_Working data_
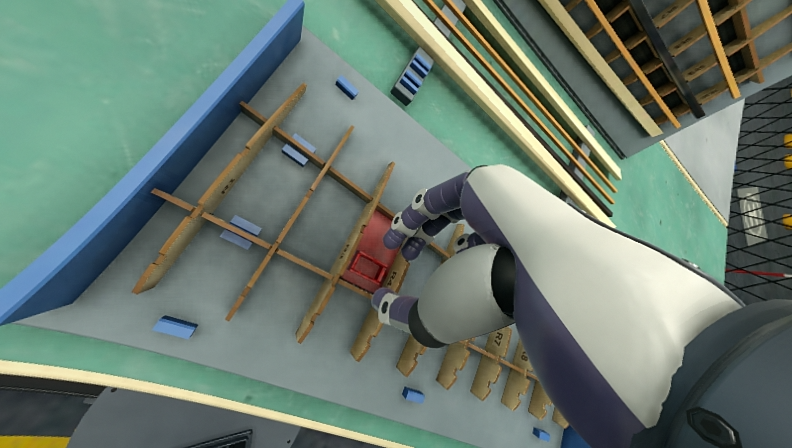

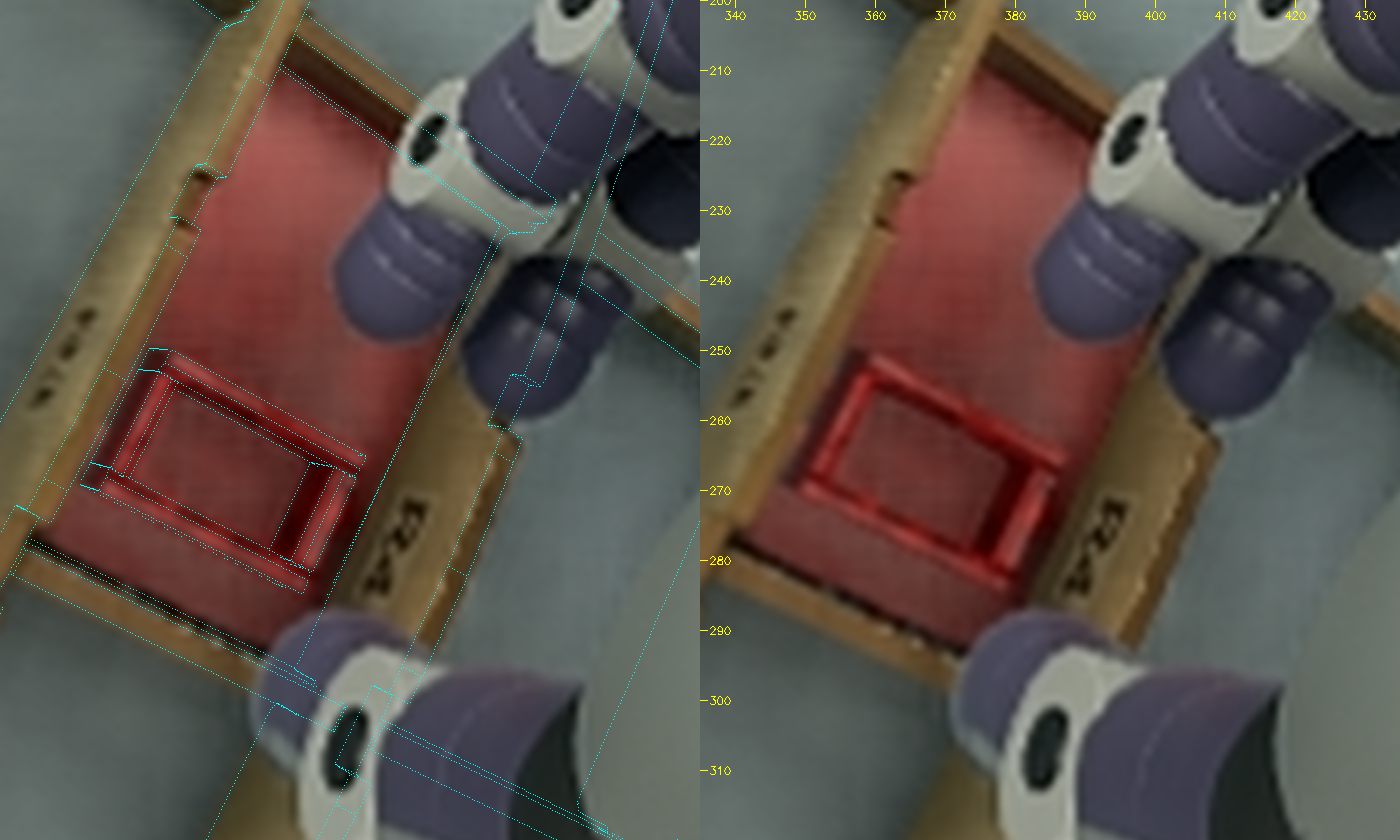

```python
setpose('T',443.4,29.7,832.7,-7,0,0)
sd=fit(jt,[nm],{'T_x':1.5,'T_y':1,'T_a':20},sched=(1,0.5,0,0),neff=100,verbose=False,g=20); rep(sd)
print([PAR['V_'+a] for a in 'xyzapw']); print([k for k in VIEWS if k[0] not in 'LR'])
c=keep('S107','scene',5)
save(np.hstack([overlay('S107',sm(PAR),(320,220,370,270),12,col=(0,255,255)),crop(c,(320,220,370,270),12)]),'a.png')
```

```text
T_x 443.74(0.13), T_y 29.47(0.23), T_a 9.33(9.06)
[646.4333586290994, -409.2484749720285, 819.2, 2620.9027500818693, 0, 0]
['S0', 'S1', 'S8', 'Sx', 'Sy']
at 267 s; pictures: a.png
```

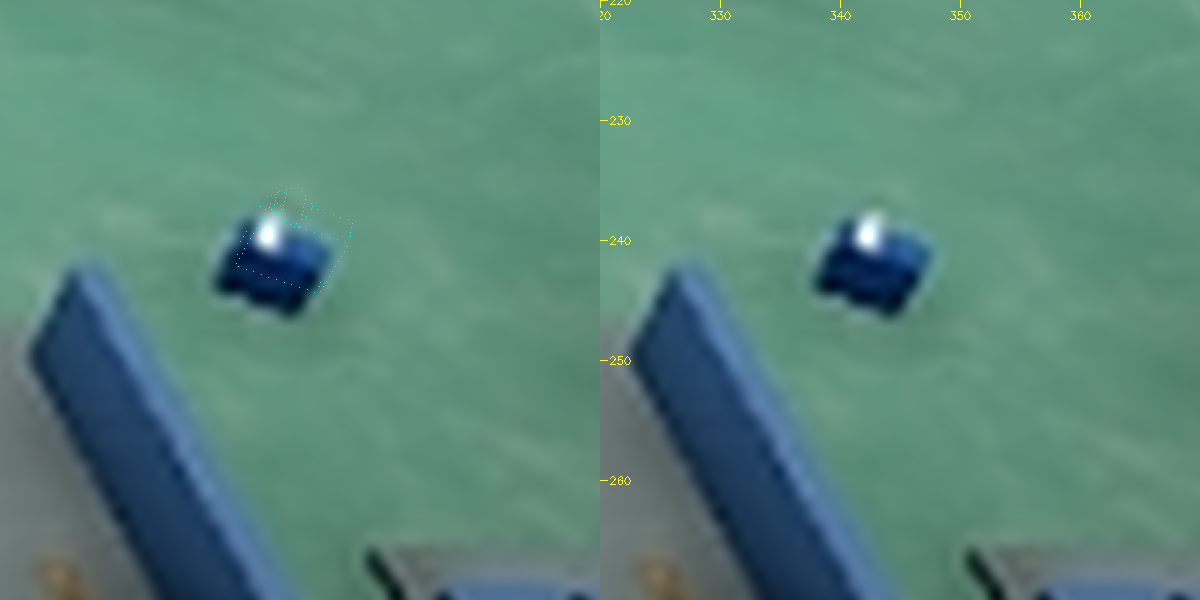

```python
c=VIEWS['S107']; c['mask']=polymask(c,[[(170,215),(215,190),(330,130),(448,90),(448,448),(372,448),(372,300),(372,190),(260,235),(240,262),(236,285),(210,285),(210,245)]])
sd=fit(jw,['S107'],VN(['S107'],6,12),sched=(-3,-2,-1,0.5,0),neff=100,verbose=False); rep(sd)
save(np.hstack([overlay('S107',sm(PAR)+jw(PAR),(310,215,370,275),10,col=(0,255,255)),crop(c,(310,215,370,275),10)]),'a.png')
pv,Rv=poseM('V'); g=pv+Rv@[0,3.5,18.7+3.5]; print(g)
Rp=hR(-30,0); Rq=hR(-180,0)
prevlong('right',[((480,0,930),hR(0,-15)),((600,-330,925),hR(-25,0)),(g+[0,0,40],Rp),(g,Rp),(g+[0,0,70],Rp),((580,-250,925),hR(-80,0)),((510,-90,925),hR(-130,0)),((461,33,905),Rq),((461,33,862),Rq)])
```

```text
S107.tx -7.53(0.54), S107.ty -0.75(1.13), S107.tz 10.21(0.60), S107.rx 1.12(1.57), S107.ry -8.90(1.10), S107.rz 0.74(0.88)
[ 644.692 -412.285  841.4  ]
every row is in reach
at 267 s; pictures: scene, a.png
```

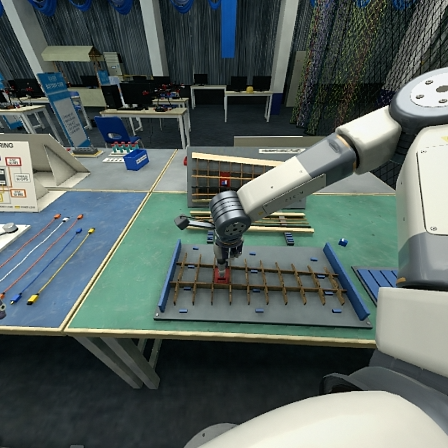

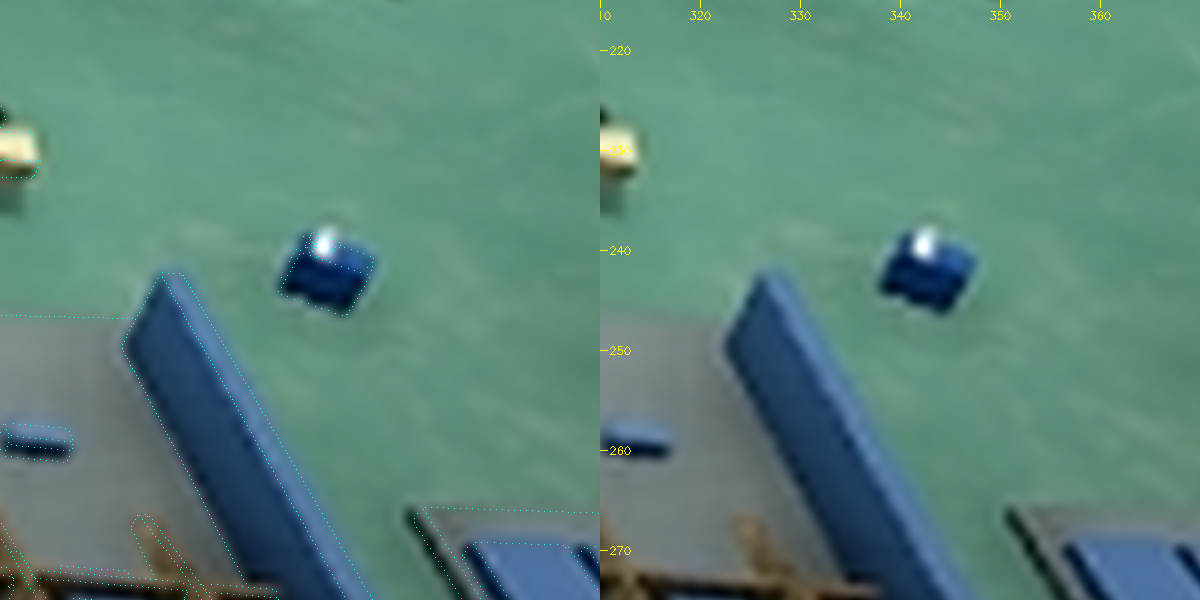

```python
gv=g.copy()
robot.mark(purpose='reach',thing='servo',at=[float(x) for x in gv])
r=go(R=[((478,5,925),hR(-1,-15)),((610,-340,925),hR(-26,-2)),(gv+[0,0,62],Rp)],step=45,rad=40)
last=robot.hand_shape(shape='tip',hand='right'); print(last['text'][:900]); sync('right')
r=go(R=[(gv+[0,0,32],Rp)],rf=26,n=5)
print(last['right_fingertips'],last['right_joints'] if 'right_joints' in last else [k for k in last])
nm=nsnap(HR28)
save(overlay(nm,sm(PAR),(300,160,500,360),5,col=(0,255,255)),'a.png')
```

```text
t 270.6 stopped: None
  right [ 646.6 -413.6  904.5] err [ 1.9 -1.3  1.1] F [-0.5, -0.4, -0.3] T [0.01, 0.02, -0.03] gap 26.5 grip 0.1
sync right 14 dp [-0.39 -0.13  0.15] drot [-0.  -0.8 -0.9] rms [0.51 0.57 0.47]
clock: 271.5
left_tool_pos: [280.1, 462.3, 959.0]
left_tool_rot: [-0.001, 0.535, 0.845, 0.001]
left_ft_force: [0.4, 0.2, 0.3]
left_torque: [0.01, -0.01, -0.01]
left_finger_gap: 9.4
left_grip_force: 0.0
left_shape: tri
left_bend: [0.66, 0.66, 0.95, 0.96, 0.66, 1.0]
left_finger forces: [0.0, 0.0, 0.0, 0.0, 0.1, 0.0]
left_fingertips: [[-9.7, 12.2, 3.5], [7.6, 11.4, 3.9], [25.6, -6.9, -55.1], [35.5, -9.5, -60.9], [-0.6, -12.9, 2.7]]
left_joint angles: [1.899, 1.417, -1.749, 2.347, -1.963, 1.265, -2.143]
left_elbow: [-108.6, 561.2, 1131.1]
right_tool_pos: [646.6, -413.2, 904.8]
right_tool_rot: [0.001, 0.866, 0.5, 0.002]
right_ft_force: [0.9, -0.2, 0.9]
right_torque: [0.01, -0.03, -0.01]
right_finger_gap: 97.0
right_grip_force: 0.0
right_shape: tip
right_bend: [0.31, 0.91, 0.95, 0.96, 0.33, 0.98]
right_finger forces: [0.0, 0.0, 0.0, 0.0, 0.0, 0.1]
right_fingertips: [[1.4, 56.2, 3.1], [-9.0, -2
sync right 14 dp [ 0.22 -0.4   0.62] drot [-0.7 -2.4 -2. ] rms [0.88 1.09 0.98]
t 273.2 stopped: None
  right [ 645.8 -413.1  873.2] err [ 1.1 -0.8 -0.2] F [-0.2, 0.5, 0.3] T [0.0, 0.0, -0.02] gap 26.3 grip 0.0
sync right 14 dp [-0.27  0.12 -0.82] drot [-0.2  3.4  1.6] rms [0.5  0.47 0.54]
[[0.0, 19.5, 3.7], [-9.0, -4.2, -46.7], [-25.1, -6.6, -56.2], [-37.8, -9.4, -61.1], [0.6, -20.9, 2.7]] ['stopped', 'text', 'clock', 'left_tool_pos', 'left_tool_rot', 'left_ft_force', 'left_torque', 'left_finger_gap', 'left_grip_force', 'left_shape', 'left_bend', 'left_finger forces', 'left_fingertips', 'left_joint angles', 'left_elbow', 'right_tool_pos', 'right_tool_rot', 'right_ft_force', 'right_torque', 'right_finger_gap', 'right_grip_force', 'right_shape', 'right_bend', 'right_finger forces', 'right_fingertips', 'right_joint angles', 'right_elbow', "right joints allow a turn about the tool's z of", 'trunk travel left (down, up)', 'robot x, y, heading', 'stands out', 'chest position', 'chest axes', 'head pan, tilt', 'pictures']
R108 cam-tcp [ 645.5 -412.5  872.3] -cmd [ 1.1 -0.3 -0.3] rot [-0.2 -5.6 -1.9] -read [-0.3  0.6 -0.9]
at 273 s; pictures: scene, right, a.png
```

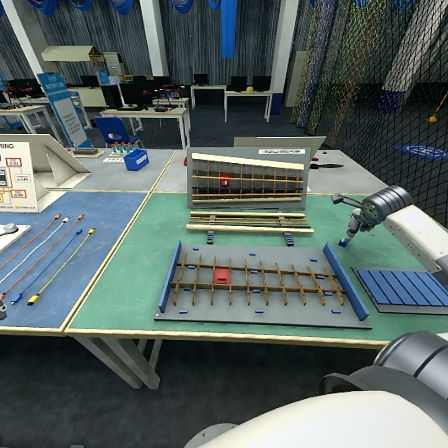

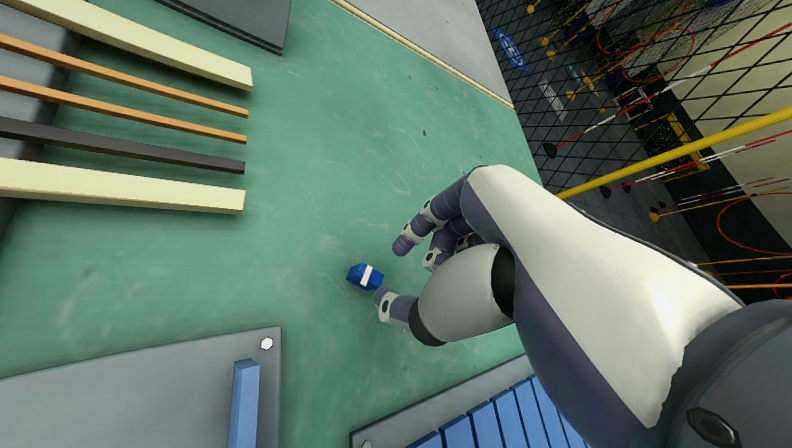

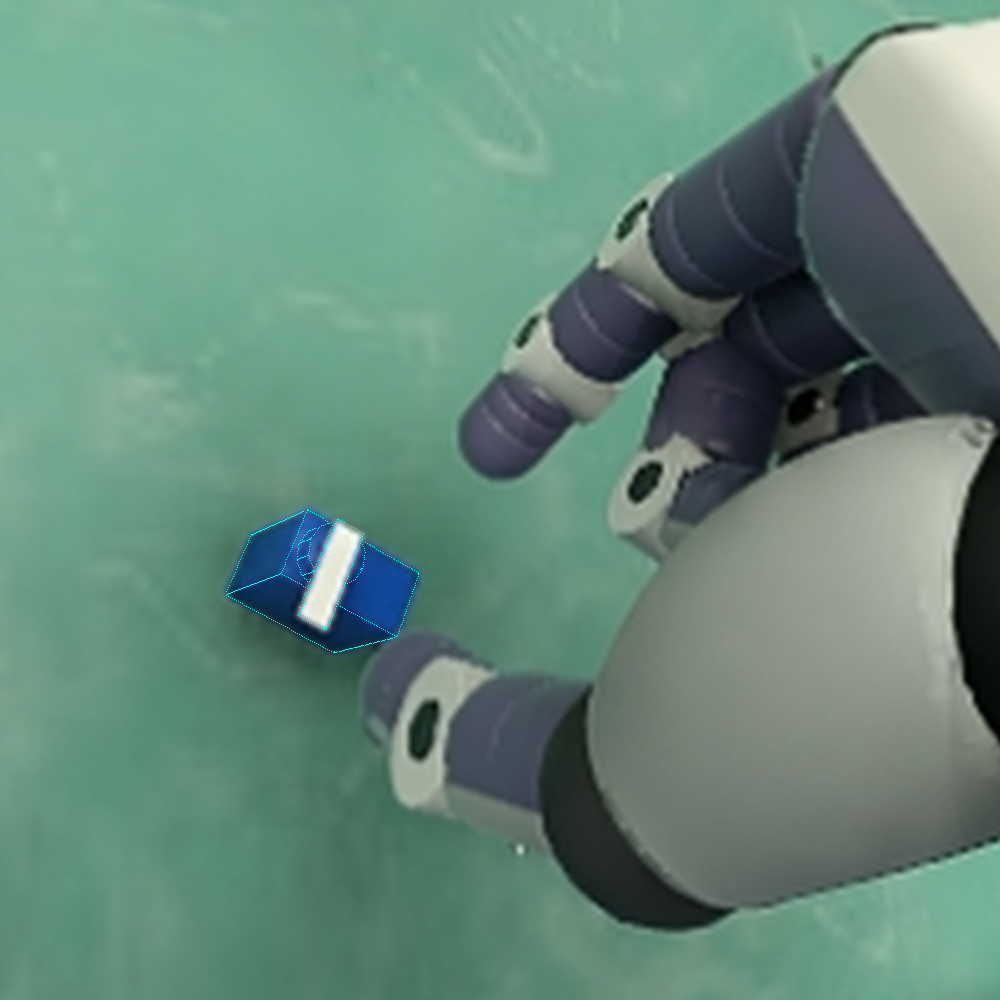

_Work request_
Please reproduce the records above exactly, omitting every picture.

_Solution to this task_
```python
setpose('T',443.4,29.7,832.7,-7,0,0)
sd=fit(jt,[nm],{'T_x':1.5,'T_y':1,'T_a':20},sched=(1,0.5,0,0),neff=100,verbose=False,g=20); rep(sd)
print([PAR['V_'+a] for a in 'xyzapw']); print([k for k in VIEWS if k[0] not in 'LR'])
c=keep('S107','scene',5)
save(np.hstack([overlay('S107',sm(PAR),(320,220,370,270),12,col=(0,255,255)),crop(c,(320,220,370,270),12)]),'a.png')
```

```text
T_x 443.74(0.13), T_y 29.47(0.23), T_a 9.33(9.06)
[646.4333586290994, -409.2484749720285, 819.2, 2620.9027500818693, 0, 0]
['S0', 'S1', 'S8', 'Sx', 'Sy']
at 267 s; pictures: a.png
```


```python
c=VIEWS['S107']; c['mask']=polymask(c,[[(170,215),(215,190),(330,130),(448,90),(448,448),(372,448),(372,300),(372,190),(260,235),(240,262),(236,285),(210,285),(210,245)]])
sd=fit(jw,['S107'],VN(['S107'],6,12),sched=(-3,-2,-1,0.5,0),neff=100,verbose=False); rep(sd)
save(np.hstack([overlay('S107',sm(PAR)+jw(PAR),(310,215,370,275),10,col=(0,255,255)),crop(c,(310,215,370,275),10)]),'a.png')
pv,Rv=poseM('V'); g=pv+Rv@[0,3.5,18.7+3.5]; print(g)
Rp=hR(-30,0); Rq=hR(-180,0)
prevlong('right',[((480,0,930),hR(0,-15)),((600,-330,925),hR(-25,0)),(g+[0,0,40],Rp),(g,Rp),(g+[0,0,70],Rp),((580,-250,925),hR(-80,0)),((510,-90,925),hR(-130,0)),((461,33,905),Rq),((461,33,862),Rq)])
```

```text
S107.tx -7.53(0.54), S107.ty -0.75(1.13), S107.tz 10.21(0.60), S107.rx 1.12(1.57), S107.ry -8.90(1.10), S107.rz 0.74(0.88)
[ 644.692 -412.285  841.4  ]
every row is in reach
at 267 s; pictures: scene, a.png
```



```python
gv=g.copy()
robot.mark(purpose='reach',thing='servo',at=[float(x) for x in gv])
r=go(R=[((478,5,925),hR(-1,-15)),((610,-340,925),hR(-26,-2)),(gv+[0,0,62],Rp)],step=45,rad=40)
last=robot.hand_shape(shape='tip',hand='right'); print(last['text'][:900]); sync('right')
r=go(R=[(gv+[0,0,32],Rp)],rf=26,n=5)
print(last['right_fingertips'],last['right_joints'] if 'right_joints' in last else [k for k in last])
nm=nsnap(HR28)
save(overlay(nm,sm(PAR),(300,160,500,360),5,col=(0,255,255)),'a.png')
```

```text
t 270.6 stopped: None
  right [ 646.6 -413.6  904.5] err [ 1.9 -1.3  1.1] F [-0.5, -0.4, -0.3] T [0.01, 0.02, -0.03] gap 26.5 grip 0.1
sync right 14 dp [-0.39 -0.13  0.15] drot [-0.  -0.8 -0.9] rms [0.51 0.57 0.47]
clock: 271.5
left_tool_pos: [280.1, 462.3, 959.0]
left_tool_rot: [-0.001, 0.535, 0.845, 0.001]
left_ft_force: [0.4, 0.2, 0.3]
left_torque: [0.01, -0.01, -0.01]
left_finger_gap: 9.4
left_grip_force: 0.0
left_shape: tri
left_bend: [0.66, 0.66, 0.95, 0.96, 0.66, 1.0]
left_finger forces: [0.0, 0.0, 0.0, 0.0, 0.1, 0.0]
left_fingertips: [[-9.7, 12.2, 3.5], [7.6, 11.4, 3.9], [25.6, -6.9, -55.1], [35.5, -9.5, -60.9], [-0.6, -12.9, 2.7]]
left_joint angles: [1.899, 1.417, -1.749, 2.347, -1.963, 1.265, -2.143]
left_elbow: [-108.6, 561.2, 1131.1]
right_tool_pos: [646.6, -413.2, 904.8]
right_tool_rot: [0.001, 0.866, 0.5, 0.002]
right_ft_force: [0.9, -0.2, 0.9]
right_torque: [0.01, -0.03, -0.01]
right_finger_gap: 97.0
right_grip_force: 0.0
right_shape: tip
right_bend: [0.31, 0.91, 0.95, 0.96, 0.33, 0.98]
right_finger forces: [0.0, 0.0, 0.0, 0.0, 0.0, 0.1]
right_fingertips: [[1.4, 56.2, 3.1], [-9.0, -2
sync right 14 dp [ 0.22 -0.4   0.62] drot [-0.7 -2.4 -2. ] rms [0.88 1.09 0.98]
t 273.2 stopped: None
  right [ 645.8 -413.1  873.2] err [ 1.1 -0.8 -0.2] F [-0.2, 0.5, 0.3] T [0.0, 0.0, -0.02] gap 26.3 grip 0.0
sync right 14 dp [-0.27  0.12 -0.82] drot [-0.2  3.4  1.6] rms [0.5  0.47 0.54]
[[0.0, 19.5, 3.7], [-9.0, -4.2, -46.7], [-25.1, -6.6, -56.2], [-37.8, -9.4, -61.1], [0.6, -20.9, 2.7]] ['stopped', 'text', 'clock', 'left_tool_pos', 'left_tool_rot', 'left_ft_force', 'left_torque', 'left_finger_gap', 'left_grip_force', 'left_shape', 'left_bend', 'left_finger forces', 'left_fingertips', 'left_joint angles', 'left_elbow', 'right_tool_pos', 'right_tool_rot', 'right_ft_force', 'right_torque', 'right_finger_gap', 'right_grip_force', 'right_shape', 'right_bend', 'right_finger forces', 'right_fingertips', 'right_joint angles', 'right_elbow', "right joints allow a turn about the tool's z of", 'trunk travel left (down, up)', 'robot x, y, heading', 'stands out', 'chest position', 'chest axes', 'head pan, tilt', 'pictures']
R108 cam-tcp [ 645.5 -412.5  872.3] -cmd [ 1.1 -0.3 -0.3] rot [-0.2 -5.6 -1.9] -read [-0.3  0.6 -0.9]
at 273 s; pictures: scene, right, a.png
```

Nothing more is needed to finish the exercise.